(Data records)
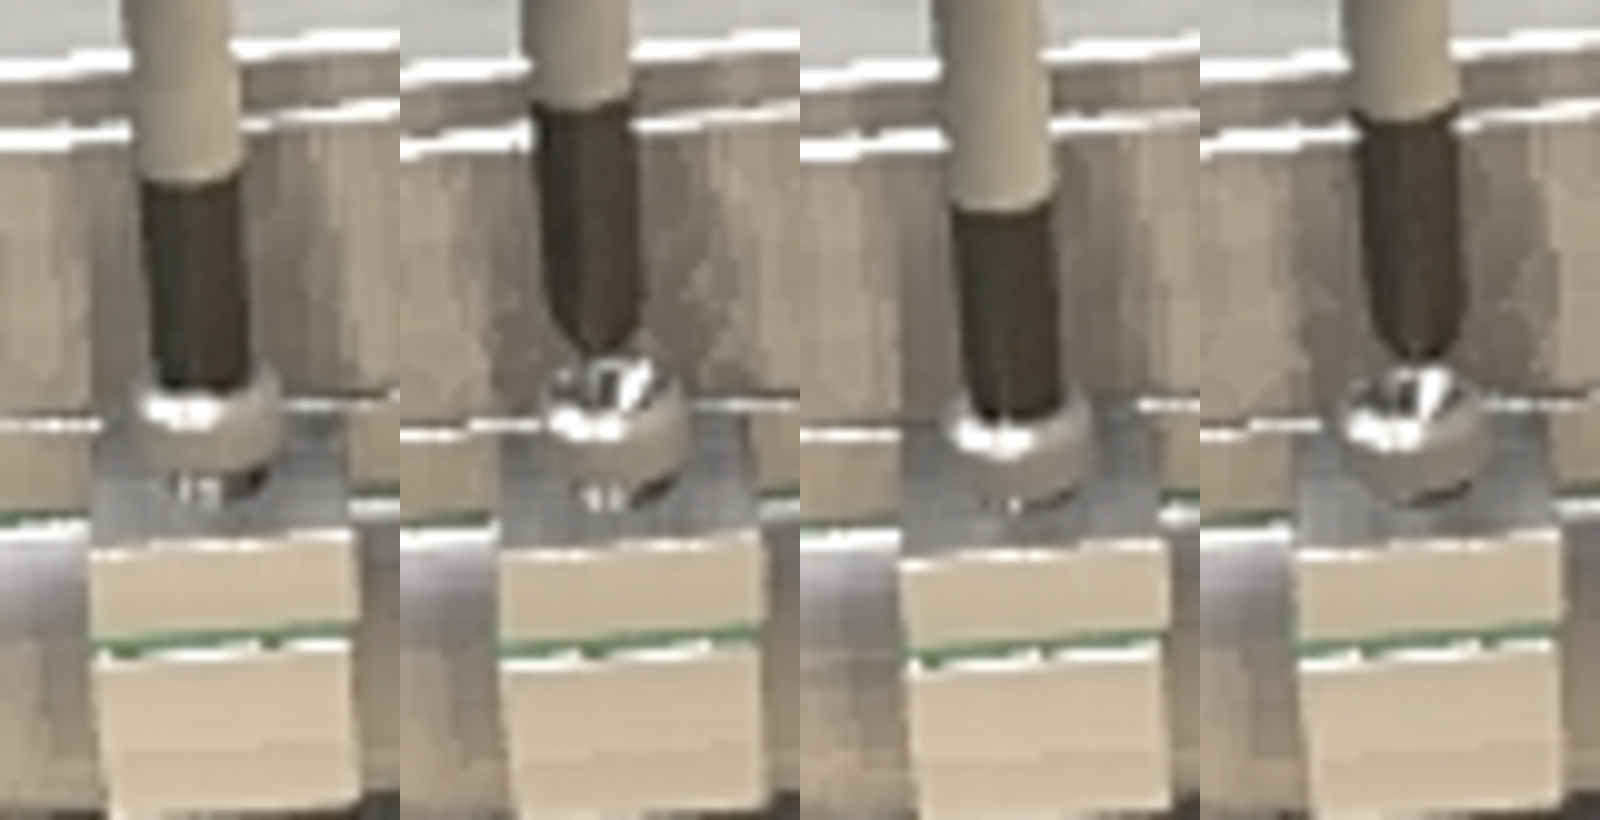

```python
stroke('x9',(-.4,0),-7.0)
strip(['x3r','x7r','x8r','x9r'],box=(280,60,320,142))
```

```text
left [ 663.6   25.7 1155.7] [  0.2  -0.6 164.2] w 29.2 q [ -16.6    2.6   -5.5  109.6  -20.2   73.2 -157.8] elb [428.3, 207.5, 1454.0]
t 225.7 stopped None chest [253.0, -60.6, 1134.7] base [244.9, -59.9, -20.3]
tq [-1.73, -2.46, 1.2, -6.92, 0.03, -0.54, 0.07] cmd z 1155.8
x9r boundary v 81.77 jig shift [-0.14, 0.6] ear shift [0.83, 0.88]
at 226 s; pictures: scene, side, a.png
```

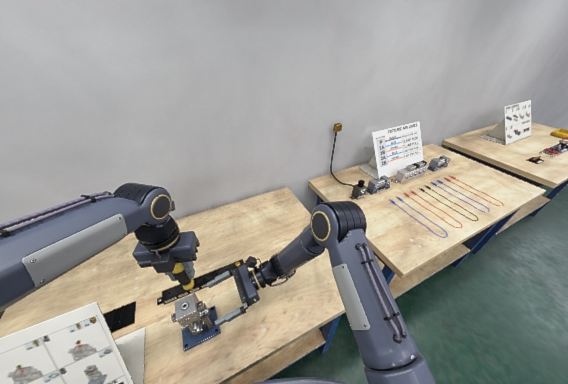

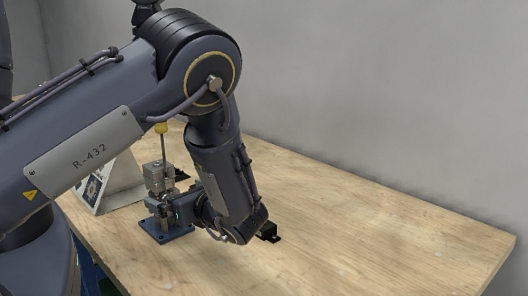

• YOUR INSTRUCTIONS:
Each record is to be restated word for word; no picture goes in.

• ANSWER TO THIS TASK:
```python
stroke('x9',(-.4,0),-7.0)
strip(['x3r','x7r','x8r','x9r'],box=(280,60,320,142))
```

```text
left [ 663.6   25.7 1155.7] [  0.2  -0.6 164.2] w 29.2 q [ -16.6    2.6   -5.5  109.6  -20.2   73.2 -157.8] elb [428.3, 207.5, 1454.0]
t 225.7 stopped None chest [253.0, -60.6, 1134.7] base [244.9, -59.9, -20.3]
tq [-1.73, -2.46, 1.2, -6.92, 0.03, -0.54, 0.07] cmd z 1155.8
x9r boundary v 81.77 jig shift [-0.14, 0.6] ear shift [0.83, 0.88]
at 226 s; pictures: scene, side, a.png
```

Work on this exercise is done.